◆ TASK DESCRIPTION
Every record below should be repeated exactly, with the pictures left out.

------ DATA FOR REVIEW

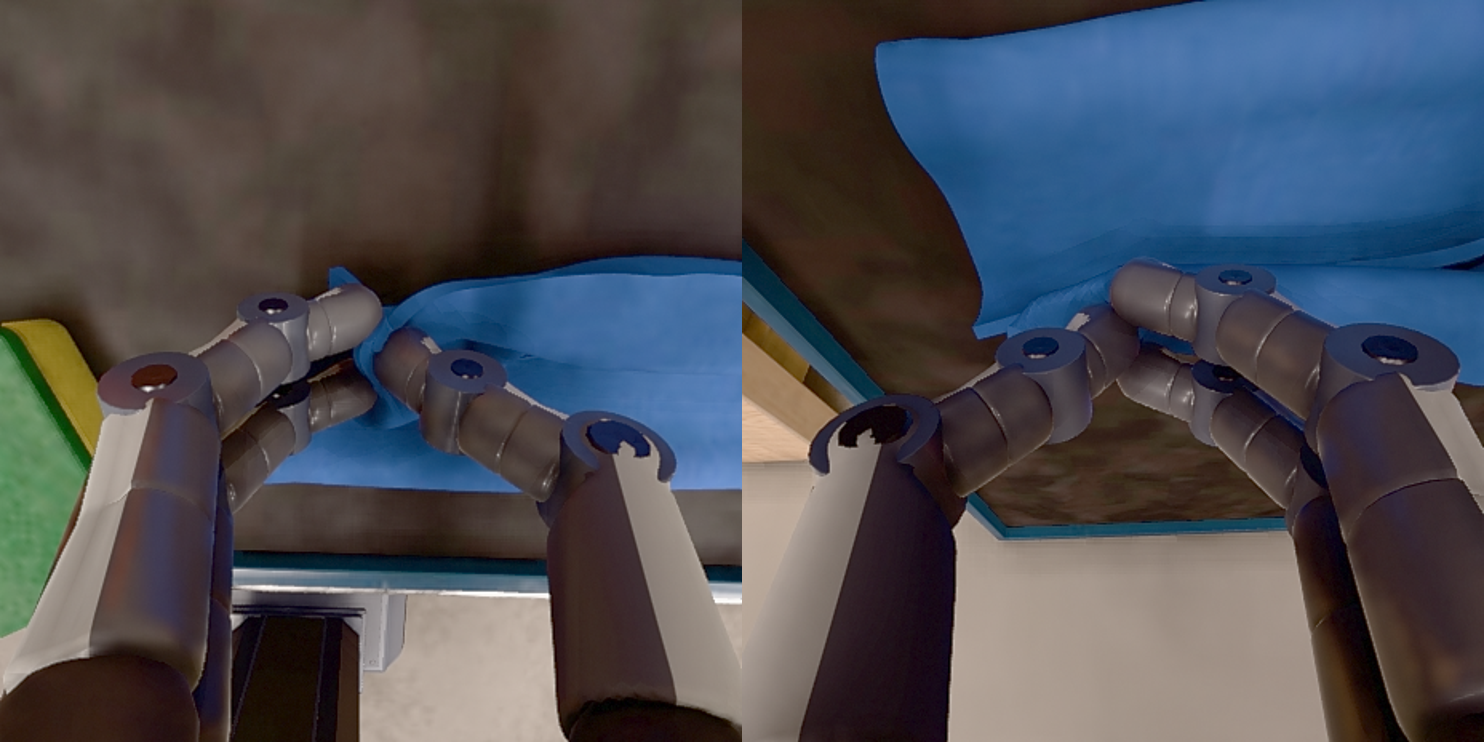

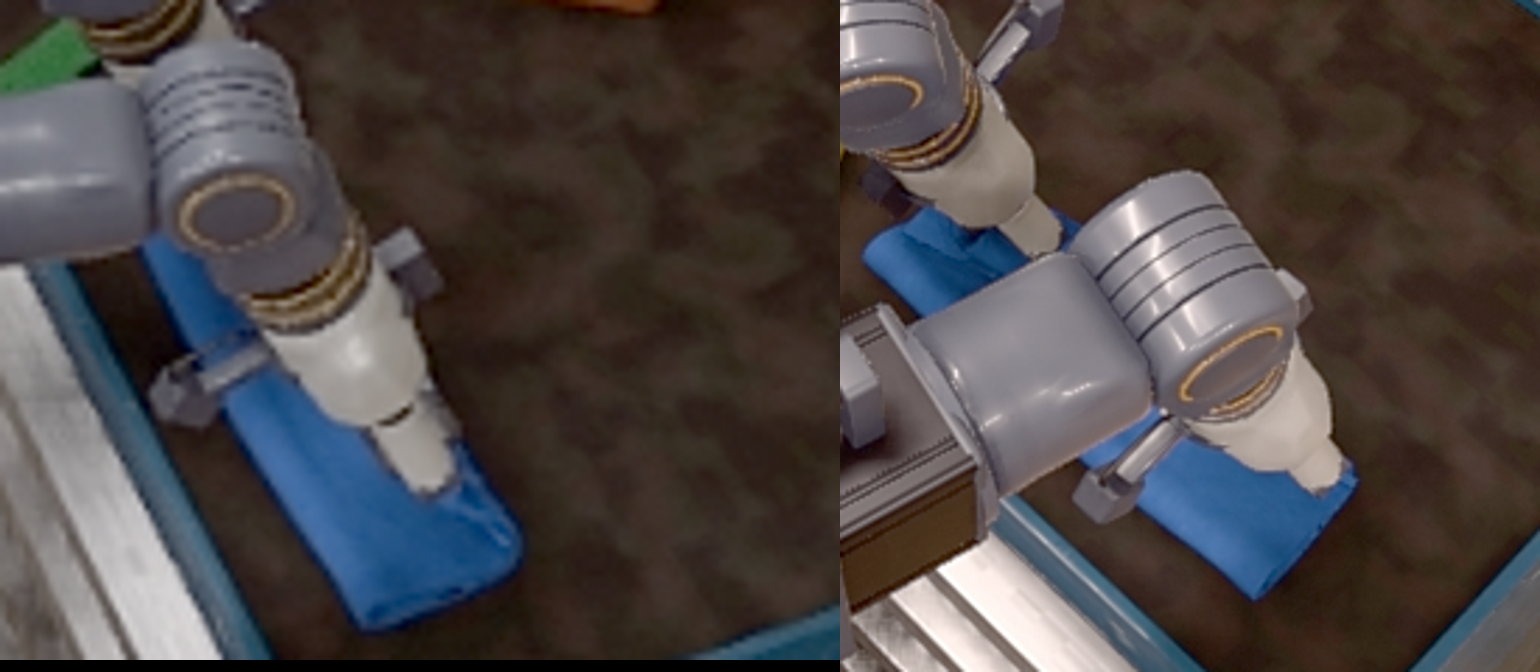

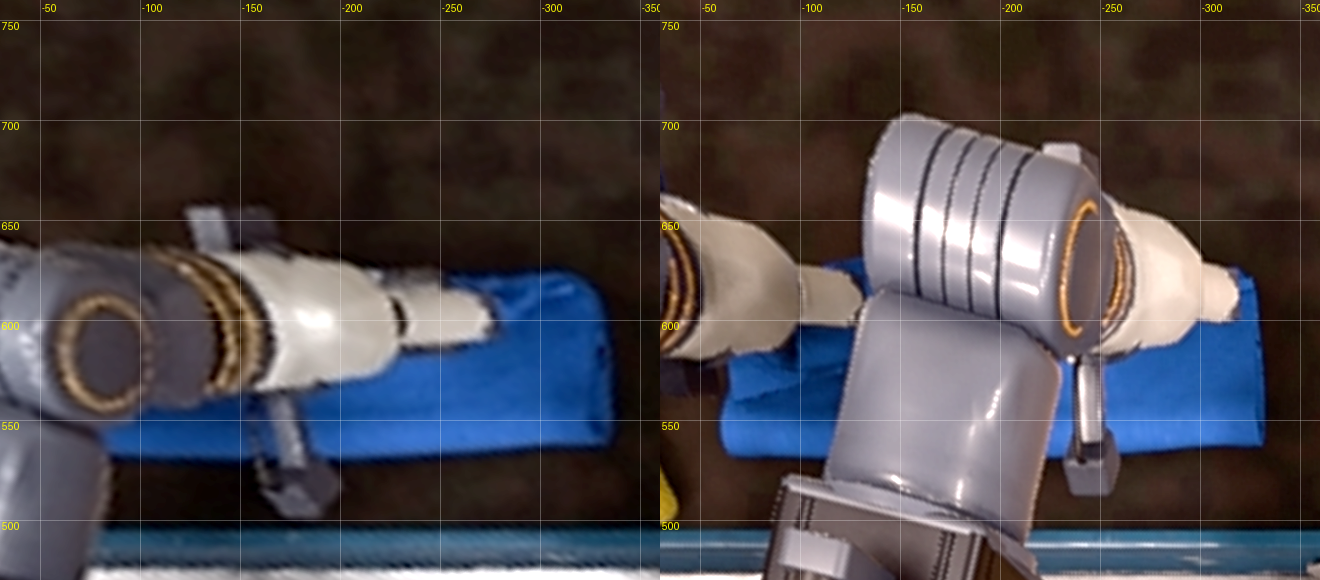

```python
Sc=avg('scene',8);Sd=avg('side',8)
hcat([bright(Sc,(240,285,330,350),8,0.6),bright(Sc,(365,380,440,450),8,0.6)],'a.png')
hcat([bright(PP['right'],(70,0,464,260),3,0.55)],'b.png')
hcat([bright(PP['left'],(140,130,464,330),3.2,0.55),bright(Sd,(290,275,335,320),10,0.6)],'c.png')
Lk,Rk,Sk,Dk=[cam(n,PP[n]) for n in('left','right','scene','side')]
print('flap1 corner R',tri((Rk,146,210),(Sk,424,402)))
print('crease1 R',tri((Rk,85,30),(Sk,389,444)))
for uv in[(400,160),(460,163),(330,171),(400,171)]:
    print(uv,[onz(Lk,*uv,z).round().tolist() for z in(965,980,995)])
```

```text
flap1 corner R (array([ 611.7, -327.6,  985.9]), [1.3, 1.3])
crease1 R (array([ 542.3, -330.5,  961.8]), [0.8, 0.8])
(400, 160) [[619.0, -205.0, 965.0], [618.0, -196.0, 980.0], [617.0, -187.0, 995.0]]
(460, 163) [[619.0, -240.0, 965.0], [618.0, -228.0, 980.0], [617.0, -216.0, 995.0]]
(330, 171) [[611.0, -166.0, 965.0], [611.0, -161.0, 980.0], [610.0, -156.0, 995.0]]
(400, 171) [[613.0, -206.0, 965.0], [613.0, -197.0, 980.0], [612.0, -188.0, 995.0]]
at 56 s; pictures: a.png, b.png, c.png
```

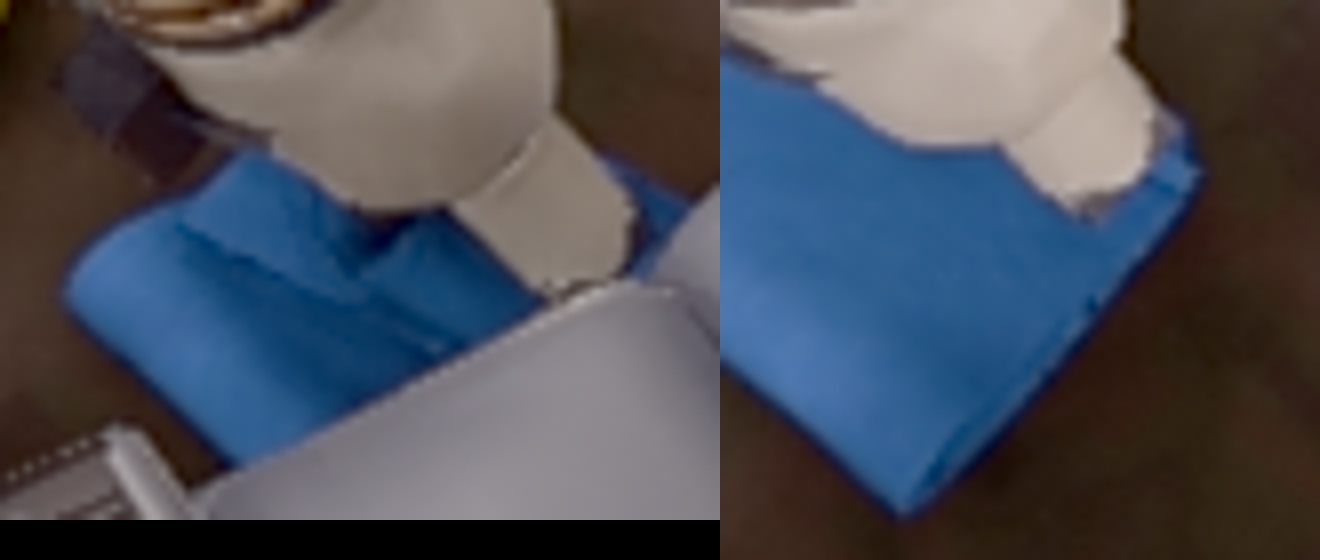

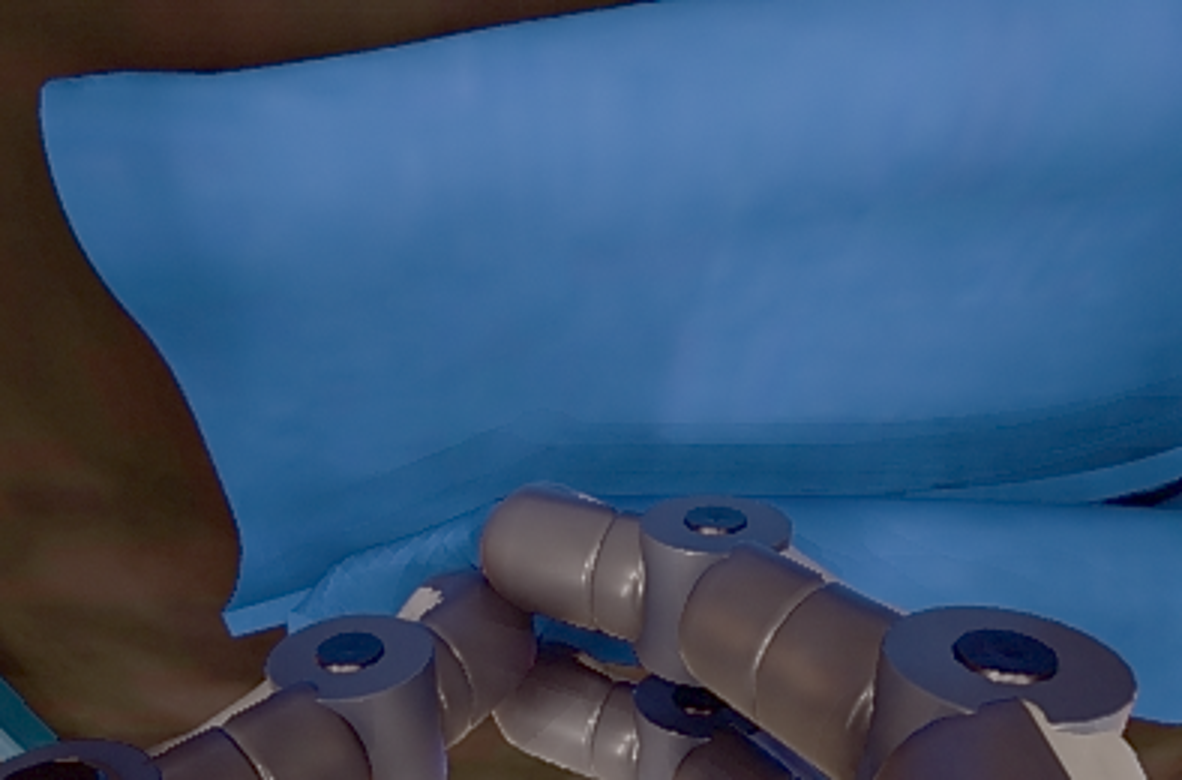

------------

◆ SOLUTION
```python
Sc=avg('scene',8);Sd=avg('side',8)
hcat([bright(Sc,(240,285,330,350),8,0.6),bright(Sc,(365,380,440,450),8,0.6)],'a.png')
hcat([bright(PP['right'],(70,0,464,260),3,0.55)],'b.png')
hcat([bright(PP['left'],(140,130,464,330),3.2,0.55),bright(Sd,(290,275,335,320),10,0.6)],'c.png')
Lk,Rk,Sk,Dk=[cam(n,PP[n]) for n in('left','right','scene','side')]
print('flap1 corner R',tri((Rk,146,210),(Sk,424,402)))
print('crease1 R',tri((Rk,85,30),(Sk,389,444)))
for uv in[(400,160),(460,163),(330,171),(400,171)]:
    print(uv,[onz(Lk,*uv,z).round().tolist() for z in(965,980,995)])
```

```text
flap1 corner R (array([ 611.7, -327.6,  985.9]), [1.3, 1.3])
crease1 R (array([ 542.3, -330.5,  961.8]), [0.8, 0.8])
(400, 160) [[619.0, -205.0, 965.0], [618.0, -196.0, 980.0], [617.0, -187.0, 995.0]]
(460, 163) [[619.0, -240.0, 965.0], [618.0, -228.0, 980.0], [617.0, -216.0, 995.0]]
(330, 171) [[611.0, -166.0, 965.0], [611.0, -161.0, 980.0], [610.0, -156.0, 995.0]]
(400, 171) [[613.0, -206.0, 965.0], [613.0, -197.0, 980.0], [612.0, -188.0, 995.0]]
at 56 s; pictures: a.png, b.png, c.png
```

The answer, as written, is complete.